それは日々過酷な現実に正面から向き合う精神的にも負担の大きな仕事であり、生半可な気持ちで務まるものではありません。
使命感はもちろん、世の中の理不尽から目をそらさない強い心、そして、すぐに結果が現れなくても諦めずに頑張り続けられる粘り強さが求められます。
しかも少子高齢化、低成長の時代、公の支援を必要とする人は今後もどんどん増えていく。

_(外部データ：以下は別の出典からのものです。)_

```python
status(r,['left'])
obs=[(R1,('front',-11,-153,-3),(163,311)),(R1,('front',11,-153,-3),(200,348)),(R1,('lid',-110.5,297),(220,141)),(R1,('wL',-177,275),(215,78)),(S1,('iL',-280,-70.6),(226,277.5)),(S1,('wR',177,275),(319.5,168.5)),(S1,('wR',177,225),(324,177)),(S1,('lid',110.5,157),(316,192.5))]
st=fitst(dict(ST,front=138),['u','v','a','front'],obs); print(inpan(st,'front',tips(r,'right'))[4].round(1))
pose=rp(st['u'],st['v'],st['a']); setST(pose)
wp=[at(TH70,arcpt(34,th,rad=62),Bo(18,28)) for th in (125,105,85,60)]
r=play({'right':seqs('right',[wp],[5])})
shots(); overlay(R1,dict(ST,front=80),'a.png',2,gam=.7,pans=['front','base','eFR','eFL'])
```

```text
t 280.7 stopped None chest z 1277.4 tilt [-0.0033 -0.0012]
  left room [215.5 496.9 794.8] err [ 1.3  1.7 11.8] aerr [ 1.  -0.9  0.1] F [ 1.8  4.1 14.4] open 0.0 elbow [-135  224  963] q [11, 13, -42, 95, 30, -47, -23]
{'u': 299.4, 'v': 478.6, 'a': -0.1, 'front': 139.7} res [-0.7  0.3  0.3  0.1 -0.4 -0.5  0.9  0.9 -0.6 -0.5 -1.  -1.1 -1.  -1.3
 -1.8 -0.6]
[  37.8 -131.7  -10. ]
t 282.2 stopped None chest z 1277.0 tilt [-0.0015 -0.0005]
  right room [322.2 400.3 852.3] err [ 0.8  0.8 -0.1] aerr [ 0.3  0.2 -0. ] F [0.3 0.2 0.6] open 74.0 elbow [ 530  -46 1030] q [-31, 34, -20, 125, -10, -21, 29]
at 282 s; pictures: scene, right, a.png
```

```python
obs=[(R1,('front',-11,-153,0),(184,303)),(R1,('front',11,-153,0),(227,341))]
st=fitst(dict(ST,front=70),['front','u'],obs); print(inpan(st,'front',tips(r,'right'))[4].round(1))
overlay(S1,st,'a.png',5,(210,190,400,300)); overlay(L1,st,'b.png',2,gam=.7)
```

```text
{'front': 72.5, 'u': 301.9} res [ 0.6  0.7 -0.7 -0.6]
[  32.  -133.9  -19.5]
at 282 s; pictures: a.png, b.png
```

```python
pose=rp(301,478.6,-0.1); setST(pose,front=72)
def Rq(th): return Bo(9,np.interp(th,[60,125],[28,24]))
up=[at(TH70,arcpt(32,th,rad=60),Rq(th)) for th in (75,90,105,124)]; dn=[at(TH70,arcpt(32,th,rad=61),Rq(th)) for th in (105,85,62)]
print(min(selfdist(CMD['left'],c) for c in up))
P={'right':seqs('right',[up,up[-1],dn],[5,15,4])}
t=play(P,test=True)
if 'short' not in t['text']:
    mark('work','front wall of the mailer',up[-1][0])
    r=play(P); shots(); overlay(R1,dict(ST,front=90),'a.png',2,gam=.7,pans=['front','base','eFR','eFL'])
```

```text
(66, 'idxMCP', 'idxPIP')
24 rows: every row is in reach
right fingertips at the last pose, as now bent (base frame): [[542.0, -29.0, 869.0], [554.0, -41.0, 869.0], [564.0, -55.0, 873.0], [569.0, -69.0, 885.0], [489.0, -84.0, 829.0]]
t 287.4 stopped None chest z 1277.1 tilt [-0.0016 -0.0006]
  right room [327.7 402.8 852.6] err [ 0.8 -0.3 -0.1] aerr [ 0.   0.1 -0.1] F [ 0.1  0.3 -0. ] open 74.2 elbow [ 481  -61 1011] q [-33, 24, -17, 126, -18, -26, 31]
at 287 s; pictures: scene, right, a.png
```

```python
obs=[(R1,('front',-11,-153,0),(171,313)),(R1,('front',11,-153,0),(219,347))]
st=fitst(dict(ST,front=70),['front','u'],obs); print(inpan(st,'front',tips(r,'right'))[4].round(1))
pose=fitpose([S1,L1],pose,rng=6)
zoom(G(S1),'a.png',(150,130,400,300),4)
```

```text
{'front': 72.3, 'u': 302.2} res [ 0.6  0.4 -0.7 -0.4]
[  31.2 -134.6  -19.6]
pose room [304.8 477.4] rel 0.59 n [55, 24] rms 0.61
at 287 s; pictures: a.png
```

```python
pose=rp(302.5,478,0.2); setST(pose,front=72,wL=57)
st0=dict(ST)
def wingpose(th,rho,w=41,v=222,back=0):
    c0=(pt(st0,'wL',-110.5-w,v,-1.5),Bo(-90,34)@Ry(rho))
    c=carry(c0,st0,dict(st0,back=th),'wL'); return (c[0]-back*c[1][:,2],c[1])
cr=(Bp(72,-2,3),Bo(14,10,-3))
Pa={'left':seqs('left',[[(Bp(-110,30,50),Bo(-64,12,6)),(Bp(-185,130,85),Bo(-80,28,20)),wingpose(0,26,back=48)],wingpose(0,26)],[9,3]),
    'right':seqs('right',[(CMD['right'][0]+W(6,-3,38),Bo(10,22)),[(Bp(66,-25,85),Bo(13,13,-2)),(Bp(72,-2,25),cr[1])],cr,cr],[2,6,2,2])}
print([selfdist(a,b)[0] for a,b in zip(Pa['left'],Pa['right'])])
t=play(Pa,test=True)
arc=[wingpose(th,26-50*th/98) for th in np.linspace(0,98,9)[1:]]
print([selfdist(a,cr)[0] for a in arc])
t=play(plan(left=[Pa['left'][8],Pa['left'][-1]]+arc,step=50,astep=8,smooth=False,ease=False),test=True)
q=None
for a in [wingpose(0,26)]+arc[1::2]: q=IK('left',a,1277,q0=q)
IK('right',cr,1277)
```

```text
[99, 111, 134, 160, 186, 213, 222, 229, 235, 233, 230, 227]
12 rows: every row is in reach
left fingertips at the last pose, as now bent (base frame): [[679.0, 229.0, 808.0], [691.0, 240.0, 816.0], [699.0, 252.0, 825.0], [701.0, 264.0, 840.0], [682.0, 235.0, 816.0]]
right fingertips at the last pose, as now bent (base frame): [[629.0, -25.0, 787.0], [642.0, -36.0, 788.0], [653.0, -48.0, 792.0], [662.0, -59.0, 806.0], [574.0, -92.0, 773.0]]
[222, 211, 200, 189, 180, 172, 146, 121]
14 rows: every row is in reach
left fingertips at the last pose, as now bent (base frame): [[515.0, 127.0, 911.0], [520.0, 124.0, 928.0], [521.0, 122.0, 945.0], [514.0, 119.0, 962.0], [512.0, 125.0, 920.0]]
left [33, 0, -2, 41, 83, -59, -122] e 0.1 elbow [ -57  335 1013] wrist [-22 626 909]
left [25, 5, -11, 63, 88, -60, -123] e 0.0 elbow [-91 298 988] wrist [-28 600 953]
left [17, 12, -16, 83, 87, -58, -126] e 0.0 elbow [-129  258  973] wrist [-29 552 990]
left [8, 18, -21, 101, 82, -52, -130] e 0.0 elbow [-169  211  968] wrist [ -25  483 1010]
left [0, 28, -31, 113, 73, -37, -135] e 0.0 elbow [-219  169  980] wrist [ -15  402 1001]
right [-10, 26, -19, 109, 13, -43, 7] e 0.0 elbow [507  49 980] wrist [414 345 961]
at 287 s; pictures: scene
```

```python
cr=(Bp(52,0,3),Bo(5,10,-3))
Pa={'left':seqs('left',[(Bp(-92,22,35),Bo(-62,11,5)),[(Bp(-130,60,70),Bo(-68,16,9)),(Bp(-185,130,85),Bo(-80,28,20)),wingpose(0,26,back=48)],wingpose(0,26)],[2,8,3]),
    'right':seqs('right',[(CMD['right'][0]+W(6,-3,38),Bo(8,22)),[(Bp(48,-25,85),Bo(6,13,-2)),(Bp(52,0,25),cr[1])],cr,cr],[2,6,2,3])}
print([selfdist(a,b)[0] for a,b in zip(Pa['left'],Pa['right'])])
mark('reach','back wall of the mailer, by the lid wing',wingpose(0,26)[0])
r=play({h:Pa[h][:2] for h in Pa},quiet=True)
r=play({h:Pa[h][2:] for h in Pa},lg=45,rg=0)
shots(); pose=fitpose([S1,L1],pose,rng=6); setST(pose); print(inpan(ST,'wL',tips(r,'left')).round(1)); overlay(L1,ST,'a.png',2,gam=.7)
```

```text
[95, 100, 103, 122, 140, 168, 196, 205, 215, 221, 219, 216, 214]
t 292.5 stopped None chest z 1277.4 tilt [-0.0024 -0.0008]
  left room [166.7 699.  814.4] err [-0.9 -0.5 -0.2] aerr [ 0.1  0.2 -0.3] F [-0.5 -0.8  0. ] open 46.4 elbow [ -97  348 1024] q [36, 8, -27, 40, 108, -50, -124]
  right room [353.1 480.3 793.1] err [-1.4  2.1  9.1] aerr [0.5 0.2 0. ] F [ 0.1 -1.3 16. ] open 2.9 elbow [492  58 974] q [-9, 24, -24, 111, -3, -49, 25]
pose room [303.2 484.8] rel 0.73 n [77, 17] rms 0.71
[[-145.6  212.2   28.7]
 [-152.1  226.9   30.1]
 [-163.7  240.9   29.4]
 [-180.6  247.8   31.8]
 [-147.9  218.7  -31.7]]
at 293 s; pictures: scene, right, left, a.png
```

公務員の方の「社会や地域が崩壊しないよう、きちんと支える仕事」の重要性は、増えこそすれ減ることはないのです。
もちろん、こうした支援には多額の予算も必要です。
だから民間企業に勤め、ガンガン稼いで税金を納めたり、起業して多くの雇用を生み出すのも立派な社会貢献です。
社会貢献したい人が、全員で公務員になる必要はありません。
民間セクターでしっかり稼いで税金を納め、新しいサービスや事業、そして雇用を生み出し、社会に貢献するか、公務員として弱者に寄り添い、最前線で身をもって彼らを支えていくか、
「社会を支える」「社会に貢献する」チャンスは公務員にも民間で働く人にも同じように与えられているのです。